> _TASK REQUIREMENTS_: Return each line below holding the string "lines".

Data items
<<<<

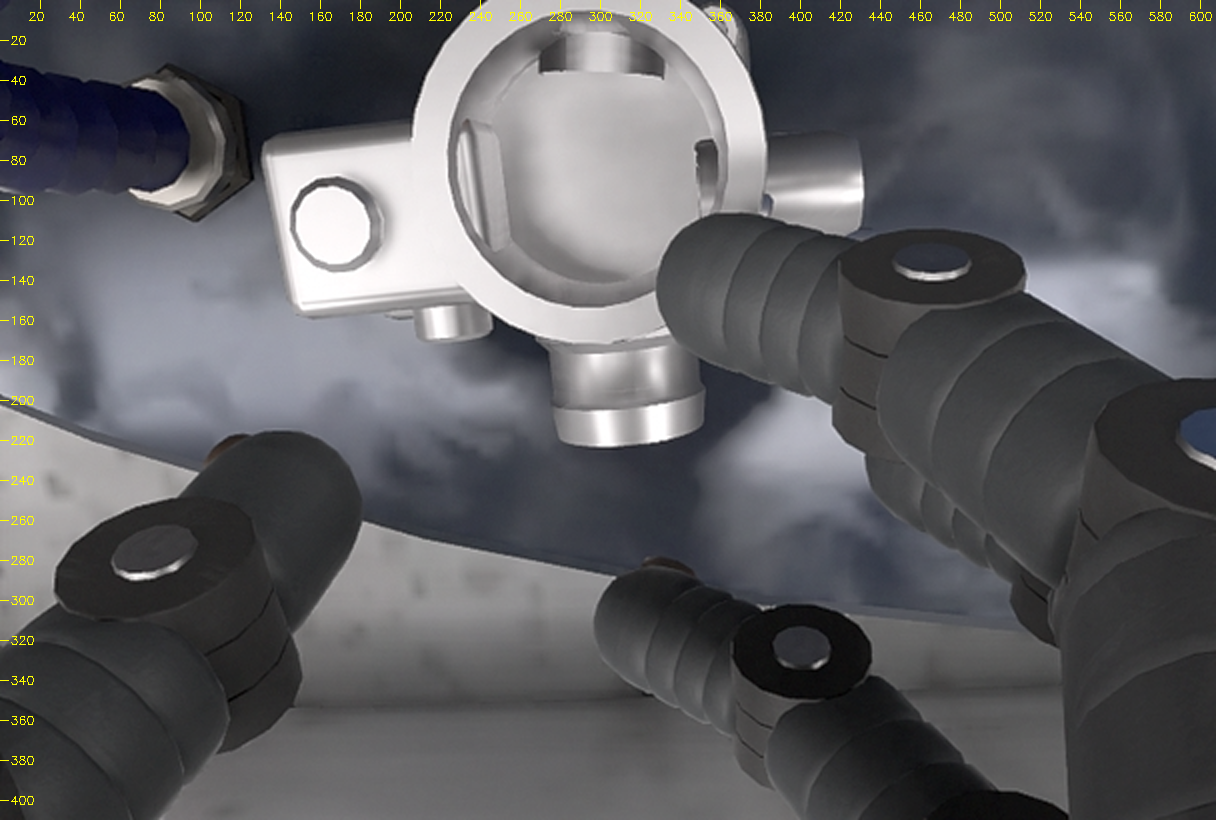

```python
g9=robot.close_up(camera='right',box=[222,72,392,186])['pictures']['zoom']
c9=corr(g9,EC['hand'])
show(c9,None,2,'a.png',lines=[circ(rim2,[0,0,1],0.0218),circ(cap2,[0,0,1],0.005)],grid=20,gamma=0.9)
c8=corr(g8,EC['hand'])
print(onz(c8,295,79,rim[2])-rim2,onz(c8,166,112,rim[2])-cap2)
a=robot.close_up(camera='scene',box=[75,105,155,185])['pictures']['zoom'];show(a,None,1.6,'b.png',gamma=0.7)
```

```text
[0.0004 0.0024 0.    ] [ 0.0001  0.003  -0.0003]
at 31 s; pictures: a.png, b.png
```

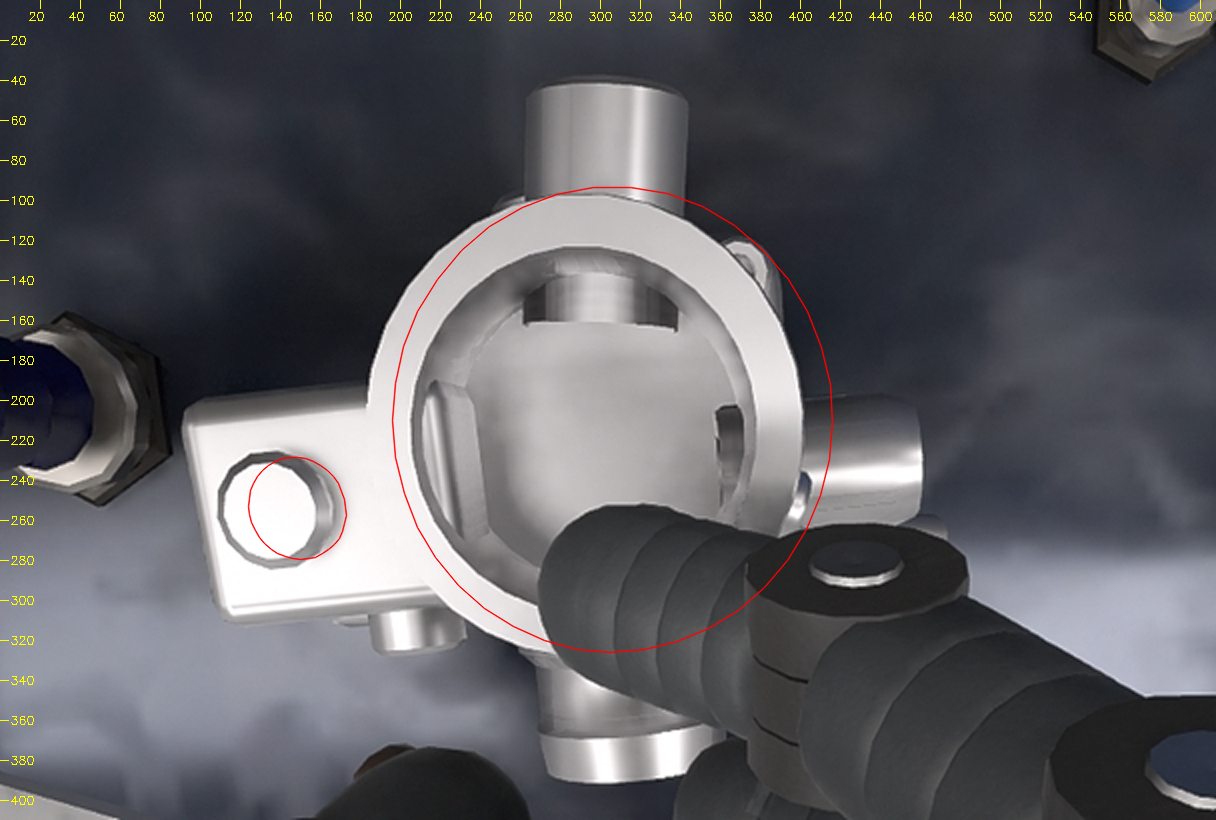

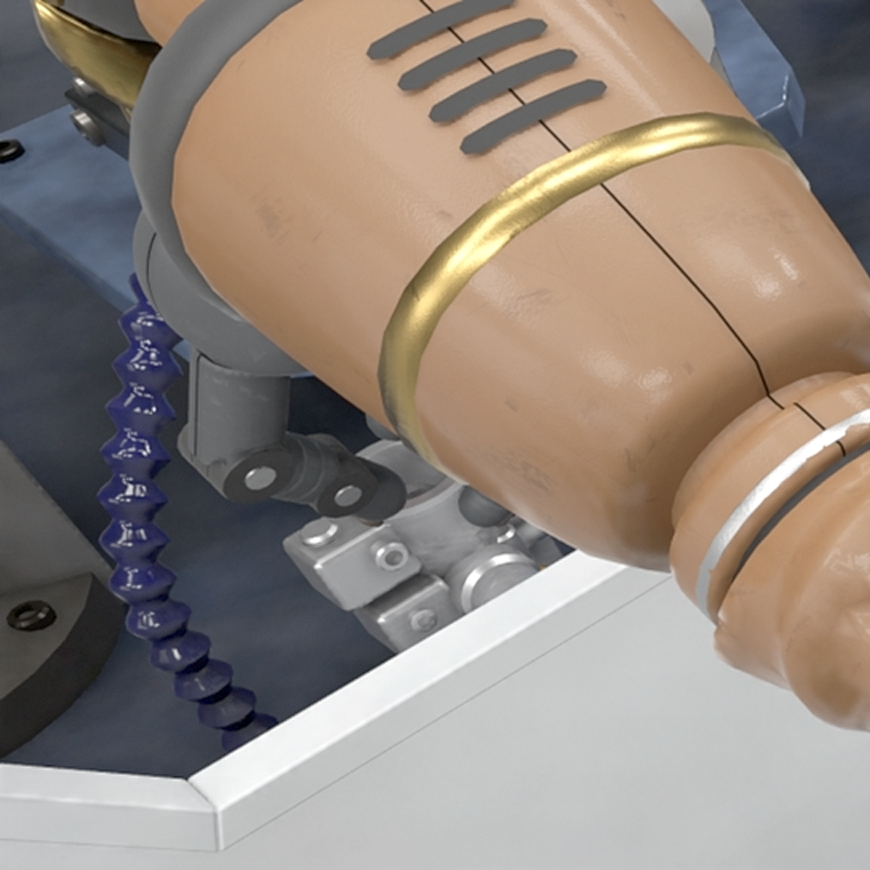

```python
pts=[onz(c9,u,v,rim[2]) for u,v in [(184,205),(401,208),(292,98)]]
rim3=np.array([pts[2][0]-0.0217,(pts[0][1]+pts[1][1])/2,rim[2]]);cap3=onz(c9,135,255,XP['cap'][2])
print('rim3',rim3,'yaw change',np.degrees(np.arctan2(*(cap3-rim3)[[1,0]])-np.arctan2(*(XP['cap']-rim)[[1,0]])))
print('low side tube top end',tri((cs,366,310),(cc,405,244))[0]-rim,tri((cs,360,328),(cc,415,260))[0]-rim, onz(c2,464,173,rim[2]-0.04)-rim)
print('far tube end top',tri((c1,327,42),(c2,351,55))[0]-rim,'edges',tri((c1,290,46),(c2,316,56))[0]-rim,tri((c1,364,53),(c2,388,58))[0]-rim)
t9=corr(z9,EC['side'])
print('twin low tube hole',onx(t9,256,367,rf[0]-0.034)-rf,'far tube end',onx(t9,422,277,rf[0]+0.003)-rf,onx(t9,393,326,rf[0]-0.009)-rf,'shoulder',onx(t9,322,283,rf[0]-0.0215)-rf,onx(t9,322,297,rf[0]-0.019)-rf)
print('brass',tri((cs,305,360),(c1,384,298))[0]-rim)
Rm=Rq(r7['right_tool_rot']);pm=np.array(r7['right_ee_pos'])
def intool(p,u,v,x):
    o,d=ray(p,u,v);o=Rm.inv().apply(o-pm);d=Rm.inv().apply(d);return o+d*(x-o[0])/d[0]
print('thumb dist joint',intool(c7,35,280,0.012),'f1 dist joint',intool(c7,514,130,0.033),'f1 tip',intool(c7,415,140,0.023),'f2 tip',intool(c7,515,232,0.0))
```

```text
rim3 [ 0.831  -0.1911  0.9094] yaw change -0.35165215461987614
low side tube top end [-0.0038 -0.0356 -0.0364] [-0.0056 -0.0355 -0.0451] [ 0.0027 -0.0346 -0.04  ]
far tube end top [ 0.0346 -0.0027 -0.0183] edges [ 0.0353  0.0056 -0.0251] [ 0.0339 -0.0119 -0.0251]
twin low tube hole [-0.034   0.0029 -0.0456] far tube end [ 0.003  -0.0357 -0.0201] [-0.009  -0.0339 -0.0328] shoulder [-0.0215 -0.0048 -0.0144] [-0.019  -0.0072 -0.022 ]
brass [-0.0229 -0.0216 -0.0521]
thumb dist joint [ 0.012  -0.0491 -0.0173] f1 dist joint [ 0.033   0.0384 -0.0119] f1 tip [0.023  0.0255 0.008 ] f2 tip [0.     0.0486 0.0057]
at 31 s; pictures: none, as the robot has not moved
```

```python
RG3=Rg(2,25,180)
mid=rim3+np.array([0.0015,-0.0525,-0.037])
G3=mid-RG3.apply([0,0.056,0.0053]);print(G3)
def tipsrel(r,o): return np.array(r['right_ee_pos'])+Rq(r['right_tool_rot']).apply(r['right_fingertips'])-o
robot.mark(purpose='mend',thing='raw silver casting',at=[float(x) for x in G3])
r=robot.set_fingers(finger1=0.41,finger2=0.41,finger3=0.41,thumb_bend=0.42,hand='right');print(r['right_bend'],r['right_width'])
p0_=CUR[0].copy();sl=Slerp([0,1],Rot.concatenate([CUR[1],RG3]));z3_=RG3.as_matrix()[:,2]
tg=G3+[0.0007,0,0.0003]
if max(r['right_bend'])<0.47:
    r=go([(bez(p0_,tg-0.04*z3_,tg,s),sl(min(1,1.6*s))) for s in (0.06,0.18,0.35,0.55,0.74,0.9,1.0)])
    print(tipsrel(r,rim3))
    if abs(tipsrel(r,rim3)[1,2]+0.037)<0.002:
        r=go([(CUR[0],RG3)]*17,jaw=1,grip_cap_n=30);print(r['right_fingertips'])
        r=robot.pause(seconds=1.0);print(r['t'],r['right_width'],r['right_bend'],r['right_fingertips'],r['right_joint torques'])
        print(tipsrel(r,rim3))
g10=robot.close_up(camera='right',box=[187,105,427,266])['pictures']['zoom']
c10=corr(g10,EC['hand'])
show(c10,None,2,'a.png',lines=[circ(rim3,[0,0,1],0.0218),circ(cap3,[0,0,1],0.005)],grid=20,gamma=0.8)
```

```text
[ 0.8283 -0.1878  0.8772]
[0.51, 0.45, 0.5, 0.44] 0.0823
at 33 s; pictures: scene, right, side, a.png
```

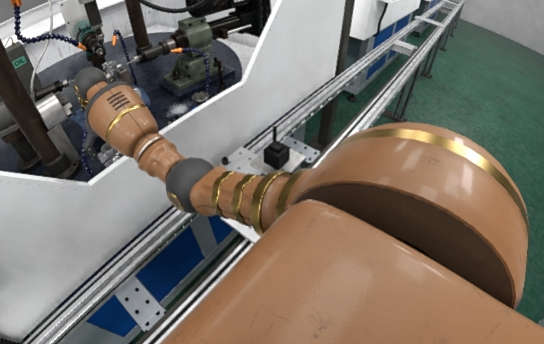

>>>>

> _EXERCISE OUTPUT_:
show(c9,None,2,'a.png',lines=[circ(rim2,[0,0,1],0.0218),circ(cap2,[0,0,1],0.005)],grid=20,gamma=0.9)
show(c10,None,2,'a.png',lines=[circ(rim3,[0,0,1],0.0218),circ(cap3,[0,0,1],0.005)],grid=20,gamma=0.8)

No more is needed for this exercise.